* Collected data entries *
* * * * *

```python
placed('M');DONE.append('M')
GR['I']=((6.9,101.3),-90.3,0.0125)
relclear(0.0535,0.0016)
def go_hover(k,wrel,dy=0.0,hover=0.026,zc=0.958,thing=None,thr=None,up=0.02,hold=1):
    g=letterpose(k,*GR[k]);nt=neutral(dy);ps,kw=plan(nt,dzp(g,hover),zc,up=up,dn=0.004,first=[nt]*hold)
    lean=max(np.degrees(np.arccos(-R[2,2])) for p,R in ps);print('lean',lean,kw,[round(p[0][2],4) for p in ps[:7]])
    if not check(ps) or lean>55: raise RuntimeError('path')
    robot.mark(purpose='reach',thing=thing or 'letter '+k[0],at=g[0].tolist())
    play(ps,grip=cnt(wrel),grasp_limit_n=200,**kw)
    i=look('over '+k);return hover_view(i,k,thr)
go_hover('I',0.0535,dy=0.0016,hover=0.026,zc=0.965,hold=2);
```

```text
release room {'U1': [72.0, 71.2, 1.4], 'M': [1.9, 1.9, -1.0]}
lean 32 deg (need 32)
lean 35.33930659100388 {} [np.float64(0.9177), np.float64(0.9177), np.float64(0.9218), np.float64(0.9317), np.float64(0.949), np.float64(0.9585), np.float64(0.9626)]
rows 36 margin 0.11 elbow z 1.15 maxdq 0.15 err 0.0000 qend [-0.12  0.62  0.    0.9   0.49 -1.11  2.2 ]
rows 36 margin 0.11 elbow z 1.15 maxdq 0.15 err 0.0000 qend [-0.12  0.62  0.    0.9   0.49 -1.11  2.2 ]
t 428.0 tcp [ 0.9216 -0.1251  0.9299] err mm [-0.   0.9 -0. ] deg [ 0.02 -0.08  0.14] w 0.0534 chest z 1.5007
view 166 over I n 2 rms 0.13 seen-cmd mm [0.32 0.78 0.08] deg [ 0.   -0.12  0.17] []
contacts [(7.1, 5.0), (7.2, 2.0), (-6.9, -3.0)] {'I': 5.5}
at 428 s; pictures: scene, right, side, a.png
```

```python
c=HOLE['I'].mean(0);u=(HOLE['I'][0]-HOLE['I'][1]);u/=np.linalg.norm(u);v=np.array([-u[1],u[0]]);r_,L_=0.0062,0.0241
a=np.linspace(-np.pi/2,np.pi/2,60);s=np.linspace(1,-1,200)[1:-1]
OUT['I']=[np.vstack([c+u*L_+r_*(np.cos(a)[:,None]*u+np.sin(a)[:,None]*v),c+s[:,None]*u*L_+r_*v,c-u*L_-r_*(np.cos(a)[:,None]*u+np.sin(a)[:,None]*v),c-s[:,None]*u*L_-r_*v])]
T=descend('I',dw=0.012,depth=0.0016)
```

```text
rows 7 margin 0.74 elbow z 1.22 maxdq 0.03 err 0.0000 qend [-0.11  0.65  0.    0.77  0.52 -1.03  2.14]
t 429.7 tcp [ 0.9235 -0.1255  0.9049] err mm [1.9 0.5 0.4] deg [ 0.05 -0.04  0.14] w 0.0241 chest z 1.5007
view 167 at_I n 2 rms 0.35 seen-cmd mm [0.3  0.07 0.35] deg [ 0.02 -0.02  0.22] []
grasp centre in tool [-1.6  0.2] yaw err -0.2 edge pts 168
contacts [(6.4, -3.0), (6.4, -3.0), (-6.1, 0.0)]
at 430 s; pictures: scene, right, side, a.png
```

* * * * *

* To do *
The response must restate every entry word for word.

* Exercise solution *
```python
placed('M');DONE.append('M')
GR['I']=((6.9,101.3),-90.3,0.0125)
relclear(0.0535,0.0016)
def go_hover(k,wrel,dy=0.0,hover=0.026,zc=0.958,thing=None,thr=None,up=0.02,hold=1):
    g=letterpose(k,*GR[k]);nt=neutral(dy);ps,kw=plan(nt,dzp(g,hover),zc,up=up,dn=0.004,first=[nt]*hold)
    lean=max(np.degrees(np.arccos(-R[2,2])) for p,R in ps);print('lean',lean,kw,[round(p[0][2],4) for p in ps[:7]])
    if not check(ps) or lean>55: raise RuntimeError('path')
    robot.mark(purpose='reach',thing=thing or 'letter '+k[0],at=g[0].tolist())
    play(ps,grip=cnt(wrel),grasp_limit_n=200,**kw)
    i=look('over '+k);return hover_view(i,k,thr)
go_hover('I',0.0535,dy=0.0016,hover=0.026,zc=0.965,hold=2);
```

```text
release room {'U1': [72.0, 71.2, 1.4], 'M': [1.9, 1.9, -1.0]}
lean 32 deg (need 32)
lean 35.33930659100388 {} [np.float64(0.9177), np.float64(0.9177), np.float64(0.9218), np.float64(0.9317), np.float64(0.949), np.float64(0.9585), np.float64(0.9626)]
rows 36 margin 0.11 elbow z 1.15 maxdq 0.15 err 0.0000 qend [-0.12  0.62  0.    0.9   0.49 -1.11  2.2 ]
rows 36 margin 0.11 elbow z 1.15 maxdq 0.15 err 0.0000 qend [-0.12  0.62  0.    0.9   0.49 -1.11  2.2 ]
t 428.0 tcp [ 0.9216 -0.1251  0.9299] err mm [-0.   0.9 -0. ] deg [ 0.02 -0.08  0.14] w 0.0534 chest z 1.5007
view 166 over I n 2 rms 0.13 seen-cmd mm [0.32 0.78 0.08] deg [ 0.   -0.12  0.17] []
contacts [(7.1, 5.0), (7.2, 2.0), (-6.9, -3.0)] {'I': 5.5}
at 428 s; pictures: scene, right, side, a.png
```

```python
c=HOLE['I'].mean(0);u=(HOLE['I'][0]-HOLE['I'][1]);u/=np.linalg.norm(u);v=np.array([-u[1],u[0]]);r_,L_=0.0062,0.0241
a=np.linspace(-np.pi/2,np.pi/2,60);s=np.linspace(1,-1,200)[1:-1]
OUT['I']=[np.vstack([c+u*L_+r_*(np.cos(a)[:,None]*u+np.sin(a)[:,None]*v),c+s[:,None]*u*L_+r_*v,c-u*L_-r_*(np.cos(a)[:,None]*u+np.sin(a)[:,None]*v),c-s[:,None]*u*L_-r_*v])]
T=descend('I',dw=0.012,depth=0.0016)
```

```text
rows 7 margin 0.74 elbow z 1.22 maxdq 0.03 err 0.0000 qend [-0.11  0.65  0.    0.77  0.52 -1.03  2.14]
t 429.7 tcp [ 0.9235 -0.1255  0.9049] err mm [1.9 0.5 0.4] deg [ 0.05 -0.04  0.14] w 0.0241 chest z 1.5007
view 167 at_I n 2 rms 0.35 seen-cmd mm [0.3  0.07 0.35] deg [ 0.02 -0.02  0.22] []
grasp centre in tool [-1.6  0.2] yaw err -0.2 edge pts 168
contacts [(6.4, -3.0), (6.4, -3.0), (-6.1, 0.0)]
at 430 s; pictures: scene, right, side, a.png
```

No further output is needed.